Is Your Doctor a Happy Camper?
Physician is arguable the profession with the highest average pay for all those pursuing it. Yes, some doctors lament that investment bankers often earn much more. But investment banker isn’t a profession; it’s a high-paid specialty in the area of banking. The average banker does not enjoy the income the average physician has come to expect.
Yet a new survey of physician incomes by Medscape finds only about half believe they are fairly compensated, with a slight majority of primary care physicians feeling like they’re getting the shaft. Dermatologists (64%) and Emergency Room physicians (61%) are the most likely to feel fairly compensated. Plastic surgeons (37%) and pulmonary physicians and neurologists (both 39%) feel the least fairly compensated.
Internists (71%) and family medicine physicians (73%) and pulmonary physicians (69%) are the most likely to report they would choose a career in medicine if they had it to do all over again. Plastic surgeons (47%), Orthopedists (49%) and Radiologists (49%) are among the least likely to report they would choose a medical career again. Interestingly, the physicians who report being happy about their decision to go into medicine are among the lowest paid physicians, while those who (supposedly) regret their decision are among the highest paid. However, the grass is always greener… Nearly three-quarters of the happy doctors working in internal medicine and family medicine would choose a different specialty if they could make the choice again. The unhappy docs working in plastic surgery and orthopedics are happy with their choice of specialty — if not their decision to pursue a medical career.
Also interesting: 26 percent reported exchanges had decreased their incomes, only 11 percent reported increase. It would have been better to separate the question about accepting Medicare and Medicaid patients into two questions, because other sources show Medicare acceptance is usual but Medicaid not. Also, it looks like concierge medicine or cash-paying practices continue to be a tiny share of practices.
Is this average salaries? I suspect so, but would have preferred to see the median salaries as there is such a wide spread between high earners and low earners that it might make the salaries appear higher than they are for the general population.
I believe these are averages. The entire survey is worth looking at. I only touched on a tiny segment.
I agree – but I would still like to know how much variation there is within the reported averages. Medan incomes would be helpful – so would variance or standard deviation.
As far as I can tell, we’re still attracting plenty of well qualified applicants who want to attend medical school to become doctors as well as doctors from other countries who want to practice in the United States. I also note that there is a lot of psychic income associated with being a doctor and many view it as a calling and not just a job or a profession. Finally, compensation for a given specialty can vary quite significantly from one region to another. Metro areas where most doctors and their spouses prefer to live often have a disconnect between living costs and compensation but doctors, like many other people, are willing to make some financial sacrifices to live in an area that they find desirable as opposed to a less desirable area where they can make more money or afford a bigger house. If there are sub-specialties with chronic shortages of doctors due to inadequate compensation, I would be among the first to suggest that compensation needs to be increased.
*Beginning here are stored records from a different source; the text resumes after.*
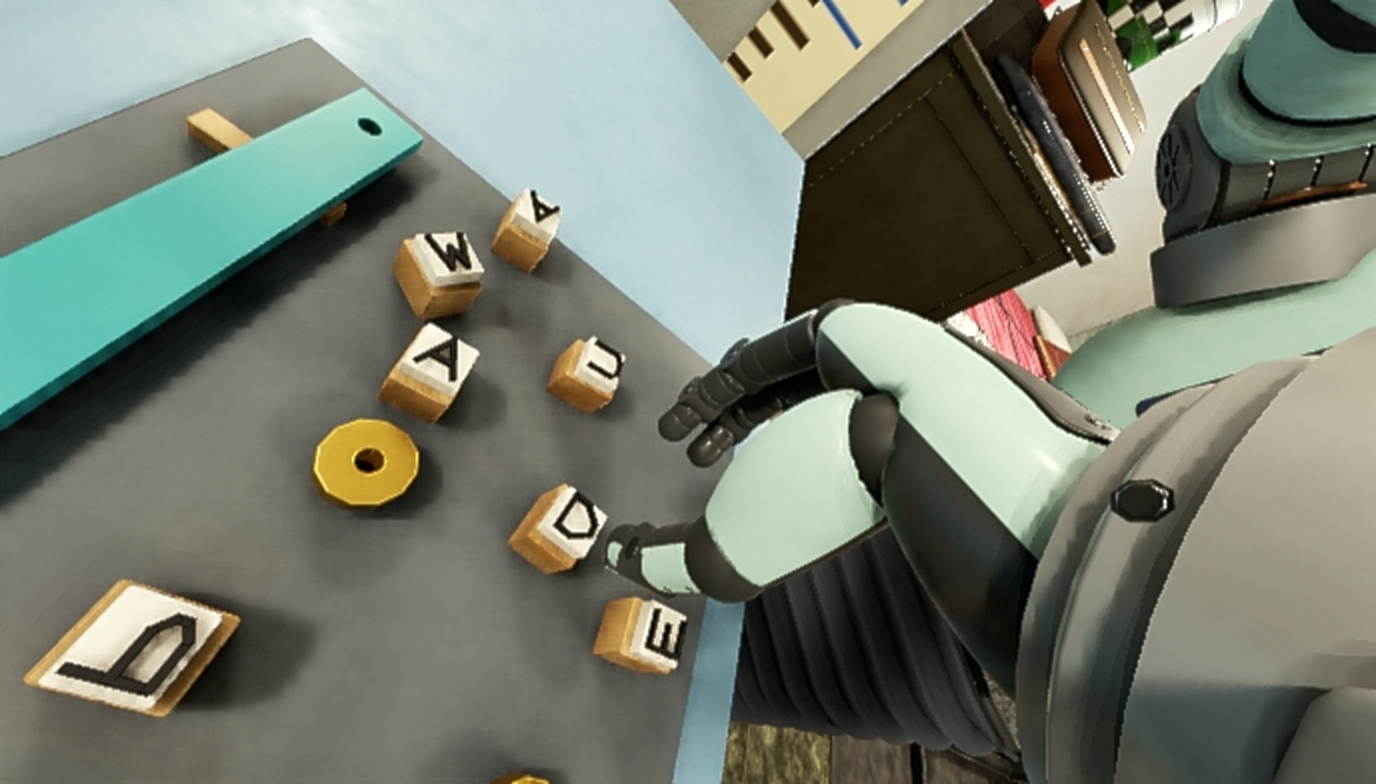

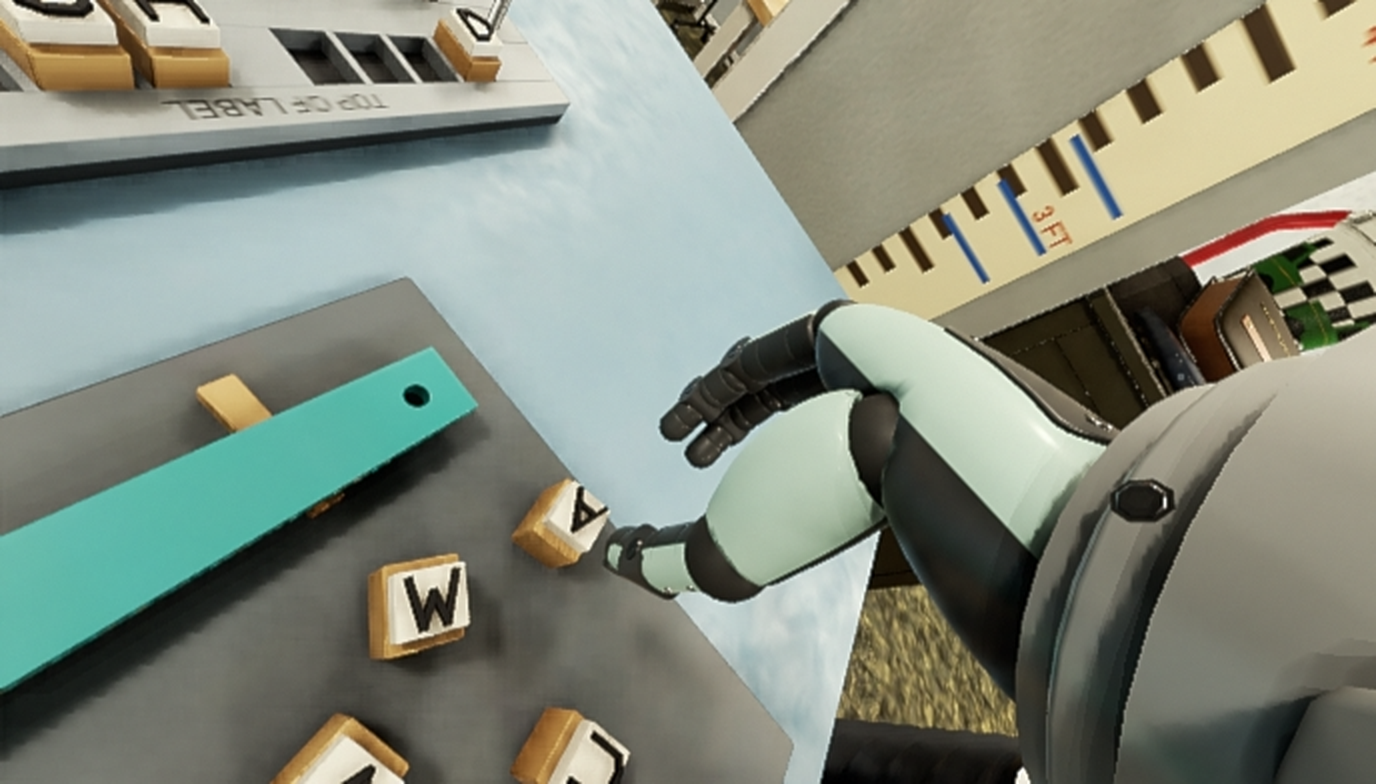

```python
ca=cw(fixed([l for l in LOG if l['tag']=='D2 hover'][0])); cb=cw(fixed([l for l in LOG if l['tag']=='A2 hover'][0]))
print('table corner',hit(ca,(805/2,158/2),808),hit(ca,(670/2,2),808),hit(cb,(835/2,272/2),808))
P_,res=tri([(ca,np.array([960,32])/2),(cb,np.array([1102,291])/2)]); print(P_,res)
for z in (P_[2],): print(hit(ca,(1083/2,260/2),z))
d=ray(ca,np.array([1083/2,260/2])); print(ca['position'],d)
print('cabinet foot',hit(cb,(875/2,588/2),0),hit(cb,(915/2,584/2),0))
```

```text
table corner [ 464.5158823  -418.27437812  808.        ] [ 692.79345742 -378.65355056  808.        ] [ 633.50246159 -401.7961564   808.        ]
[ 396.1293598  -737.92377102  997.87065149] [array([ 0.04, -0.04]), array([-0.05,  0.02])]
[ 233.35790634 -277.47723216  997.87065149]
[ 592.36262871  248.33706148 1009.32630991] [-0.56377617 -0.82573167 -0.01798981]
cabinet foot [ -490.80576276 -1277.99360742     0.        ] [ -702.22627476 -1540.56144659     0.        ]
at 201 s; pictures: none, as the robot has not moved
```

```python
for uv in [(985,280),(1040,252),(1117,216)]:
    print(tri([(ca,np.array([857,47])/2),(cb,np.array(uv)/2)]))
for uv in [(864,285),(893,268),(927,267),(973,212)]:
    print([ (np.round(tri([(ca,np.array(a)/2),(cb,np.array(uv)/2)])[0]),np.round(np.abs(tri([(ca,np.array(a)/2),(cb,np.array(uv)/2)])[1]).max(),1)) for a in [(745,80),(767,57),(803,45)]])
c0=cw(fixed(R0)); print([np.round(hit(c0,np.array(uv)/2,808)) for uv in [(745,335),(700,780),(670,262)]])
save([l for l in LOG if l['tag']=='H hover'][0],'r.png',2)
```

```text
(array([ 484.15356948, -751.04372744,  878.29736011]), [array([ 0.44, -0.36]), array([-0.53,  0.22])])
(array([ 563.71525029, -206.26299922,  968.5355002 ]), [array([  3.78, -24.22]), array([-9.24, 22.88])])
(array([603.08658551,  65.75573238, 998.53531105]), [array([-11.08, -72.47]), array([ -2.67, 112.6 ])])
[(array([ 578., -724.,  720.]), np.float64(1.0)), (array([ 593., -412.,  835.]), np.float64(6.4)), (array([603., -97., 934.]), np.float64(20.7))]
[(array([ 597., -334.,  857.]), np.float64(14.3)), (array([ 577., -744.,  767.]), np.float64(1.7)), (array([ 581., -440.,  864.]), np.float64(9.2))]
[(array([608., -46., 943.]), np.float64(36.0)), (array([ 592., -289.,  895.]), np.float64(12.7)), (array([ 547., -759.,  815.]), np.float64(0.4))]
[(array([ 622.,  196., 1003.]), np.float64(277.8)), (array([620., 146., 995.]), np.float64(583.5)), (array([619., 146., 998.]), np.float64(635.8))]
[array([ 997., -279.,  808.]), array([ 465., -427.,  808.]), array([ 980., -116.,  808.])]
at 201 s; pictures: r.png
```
Something else the survey showed was that doctors are talking to their patients about the cost of medical care.
o About 30% said they regularly discuss medical costs with patients
o Another 35% said they do under certain circumstances
o An additional 20% said they do if the patient brings it up.
That adds up to 85% who talk to patients about costs; and two-thirds who either do it regularly or when needed without the patient raising the topic.
Devon – That’s hopeful and welcome news toward helping to control healthcare costs over the intermediate to longer term.
On another front, I was at a meeting last weekend with a religious leader who was talking about issues affecting baby boomers including end of life care. He has done a lot of work and counseling on these issues over the last several decades and has a radio show in Philadelphia that addresses these topics.
After his talk, I asked him about whether or not more seniors are executing living wills and advance directives these days as compared to 10-15 years ago. He said the numbers are way up mainly because they’ve been through the end of life minefield with their own parents and they want their kids to have an easier time of it than they had.
Former Oklahoma Senator Coburn was an advocate of subsidizing end of life discussions between doctor and patient. I don’t recall the details, but as I believe his bill was willing to compensate Medicare beneficiaries for having the discussion and reimburse the doctor.
I believe another reason these discussions are taking place is because the good old days when nature would take its course have largely disappeared. Nobody wanted to make the decision to deny grandma care — preferring her to die a week or two later on her own. Now a week or two has turned into a month or two or a year or two.
“helping to control healthcare costs
No doubt that having a living will is a good thing. It is, however, something where the government should remain in the periphery. We should be looking at the living will as a personal decision and not one that can lead to savings.
It should be the family’s choice. The government should remain on the periphery and merely inform seniors Medicare will go after their estate for all charges for the last two weeks of care. Under those conditions I am willing to bet more families would make living wills and request hospice care.
* wink, wink
My doctor prefers glamping, but he’s an orthopedist, so apparently he can afford it.